For those who are recovering from the virus, the COVID-19 mandates testing seems like a very good thing.  One woman, who didn’t want to give her name, says she got infected and didn’t feel any symptoms for several days.  Before she felt ill and got tested, she followed her normal routine, and now she wonders if she was spreading it to others without knowing.

“At that time, I did not know that we had COVID, and I went to the store.  I felt guilty,” she says.

Eventually, she says her whole family got sick.

“My dad got it, and he was severe, but we had faith that we were going to be OK.  Then, my husband got it and he was sick, as well, but he recovered after the second or third week.”

Other people who spoke with KSL say the governor should have enacted his mandates a long time ago.  One man who recently moved to Utah from Oregon says that state is using stricter methods to slow the spread, and those methods appear to be working more effectively.

“Oregon is now up to a thousand cases [per day] and they’re talking about shutting down the whole state, again,” he says.

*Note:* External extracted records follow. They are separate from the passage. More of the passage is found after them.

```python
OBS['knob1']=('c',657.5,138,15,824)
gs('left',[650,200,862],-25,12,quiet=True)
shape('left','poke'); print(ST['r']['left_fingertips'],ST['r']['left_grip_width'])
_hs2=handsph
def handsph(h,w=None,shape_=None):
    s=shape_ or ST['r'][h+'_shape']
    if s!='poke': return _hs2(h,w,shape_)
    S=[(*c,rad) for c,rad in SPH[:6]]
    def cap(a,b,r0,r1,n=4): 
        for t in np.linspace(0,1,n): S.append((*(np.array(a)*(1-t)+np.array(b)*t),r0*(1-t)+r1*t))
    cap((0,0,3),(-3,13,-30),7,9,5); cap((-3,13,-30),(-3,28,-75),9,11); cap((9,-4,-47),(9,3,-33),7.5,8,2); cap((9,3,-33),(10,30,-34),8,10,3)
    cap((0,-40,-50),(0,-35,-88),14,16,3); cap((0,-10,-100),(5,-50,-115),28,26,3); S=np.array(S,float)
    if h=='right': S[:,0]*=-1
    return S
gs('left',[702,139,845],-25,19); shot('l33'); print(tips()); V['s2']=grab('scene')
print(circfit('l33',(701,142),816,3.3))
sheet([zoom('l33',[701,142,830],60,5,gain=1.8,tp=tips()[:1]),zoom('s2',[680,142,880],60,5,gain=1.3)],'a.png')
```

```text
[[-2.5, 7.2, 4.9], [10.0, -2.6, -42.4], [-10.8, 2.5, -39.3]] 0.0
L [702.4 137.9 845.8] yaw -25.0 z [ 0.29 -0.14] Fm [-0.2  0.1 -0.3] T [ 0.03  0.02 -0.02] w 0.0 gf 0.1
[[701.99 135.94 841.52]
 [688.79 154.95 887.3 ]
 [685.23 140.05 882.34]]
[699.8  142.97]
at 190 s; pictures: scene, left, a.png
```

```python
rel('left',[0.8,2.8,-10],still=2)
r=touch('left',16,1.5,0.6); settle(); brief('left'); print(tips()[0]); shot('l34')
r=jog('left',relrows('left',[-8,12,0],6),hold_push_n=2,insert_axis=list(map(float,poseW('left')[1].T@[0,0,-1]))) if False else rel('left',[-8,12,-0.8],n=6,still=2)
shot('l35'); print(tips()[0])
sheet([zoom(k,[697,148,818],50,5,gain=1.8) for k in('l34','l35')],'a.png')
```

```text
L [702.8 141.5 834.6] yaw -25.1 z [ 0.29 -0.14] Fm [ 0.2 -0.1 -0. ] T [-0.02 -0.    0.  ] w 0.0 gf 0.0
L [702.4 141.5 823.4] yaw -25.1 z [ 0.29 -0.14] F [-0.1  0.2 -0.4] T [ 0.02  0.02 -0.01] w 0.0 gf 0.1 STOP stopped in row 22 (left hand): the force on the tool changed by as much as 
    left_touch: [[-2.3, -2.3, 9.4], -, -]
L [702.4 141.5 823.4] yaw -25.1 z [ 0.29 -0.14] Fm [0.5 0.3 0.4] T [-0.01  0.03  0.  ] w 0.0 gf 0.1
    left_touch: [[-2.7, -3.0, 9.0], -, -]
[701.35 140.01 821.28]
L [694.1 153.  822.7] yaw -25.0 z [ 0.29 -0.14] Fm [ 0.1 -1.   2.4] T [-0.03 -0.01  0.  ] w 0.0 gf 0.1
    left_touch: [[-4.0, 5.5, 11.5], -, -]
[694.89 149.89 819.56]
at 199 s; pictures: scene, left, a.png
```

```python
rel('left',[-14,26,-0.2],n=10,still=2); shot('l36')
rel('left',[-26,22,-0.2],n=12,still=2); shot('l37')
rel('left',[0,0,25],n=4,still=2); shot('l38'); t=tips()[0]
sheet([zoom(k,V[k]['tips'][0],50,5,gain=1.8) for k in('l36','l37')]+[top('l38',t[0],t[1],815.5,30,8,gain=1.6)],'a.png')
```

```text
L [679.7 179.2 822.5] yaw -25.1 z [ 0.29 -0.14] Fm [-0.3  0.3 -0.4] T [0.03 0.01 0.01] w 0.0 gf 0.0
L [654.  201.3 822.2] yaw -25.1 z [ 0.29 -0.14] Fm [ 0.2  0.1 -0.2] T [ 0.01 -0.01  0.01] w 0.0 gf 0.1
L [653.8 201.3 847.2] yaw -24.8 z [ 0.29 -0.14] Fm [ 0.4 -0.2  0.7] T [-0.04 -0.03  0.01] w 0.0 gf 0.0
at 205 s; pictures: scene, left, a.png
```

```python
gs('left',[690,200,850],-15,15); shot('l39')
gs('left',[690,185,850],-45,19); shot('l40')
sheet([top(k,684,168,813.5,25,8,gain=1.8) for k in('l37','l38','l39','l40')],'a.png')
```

One man says he hopes people will follow the new mask mandate sooner rather than later.  He lives in Utah County, where county officials already enacted a mask mandate because of the spiking number of cases.  He says it took a while, but the mandate was eventually accepted by most of the people he sees, and he hopes the same thing will happen in other parts of the state.

(Dozens of protestors outside the governor’s mansion. Credit: Matt Rascon, KSL TV, Nov. 9, 2020)

“For the first couple of days, many people were not taking it seriously.  Then, a week and a half to two weeks later, somebody must have said something because every employee in the place I went was wearing it, whereas as before, one person was,” he says.

Of course, not everyone supports the emergency mandates.  Dozens of people protested outside the governor’s mansion, carrying signs saying things like “Tyranny spreads COVID-19,” and “It’s OK to admit when you’re wrong.”

Others say they have serious doubts about how effective the governor’s orders will be.

 “You can’t stop the virus.  It’s like a cold… you can’t stop it,” he says.